CABO SAN LUCAS, Mexico – Former Van Halen frontman Sammy Hagar has started testing a new addition to his Cabo Wabo tequila line called Cabo Macho. The new tequila is only available at his Cabo Wabo Cantina in Mexico, where customers are reporting a drastic increase in coarse, black body hair.
“I drank two fingers and look what happened to me,” said a furious Ivan Yanez as he unbuttoned his shirt to reveal a wild patch of hair cascading down the front of his shirt in ringlets. “My chest used to be smoother than leather hot pants.”
Bartender Manuel Moncada was also affected by the drinks follicle-enhancing properties. “I take one shot and boom!

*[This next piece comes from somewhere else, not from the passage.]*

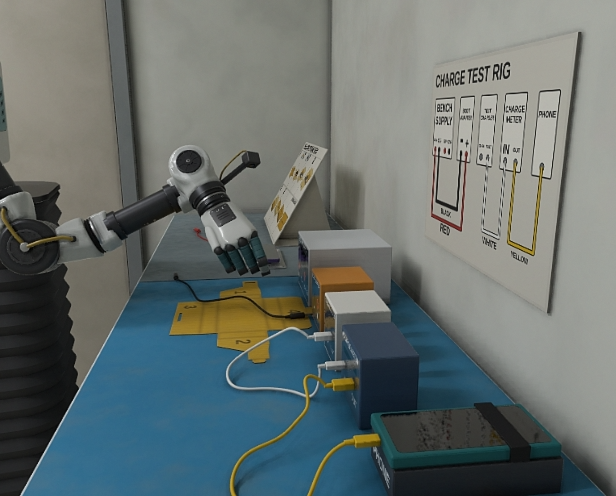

Now I got eyebrows like the dad from American Pie,” said Moncada with a shake of his head.
The strange hair-raising power of the tequila has spread beyond the Cantina’s walls. “The local teens have been sipping that agave devil and it’s making them go feral,” said police officer Dilcia Grassa. “Now all they do is howl at the moon and break the speed limit on their bad motor scooters. Every day I’m arresting another Cabo Wabo wolf-boy.”
A chemist from U.C. Berkeley has been trying to isolate the hair-growing power of Cabo Macho, to no avail. “I can’t figure out why this stuff is making people hairier than Danny DeVito” said Dr. Lupita Kar-Wai.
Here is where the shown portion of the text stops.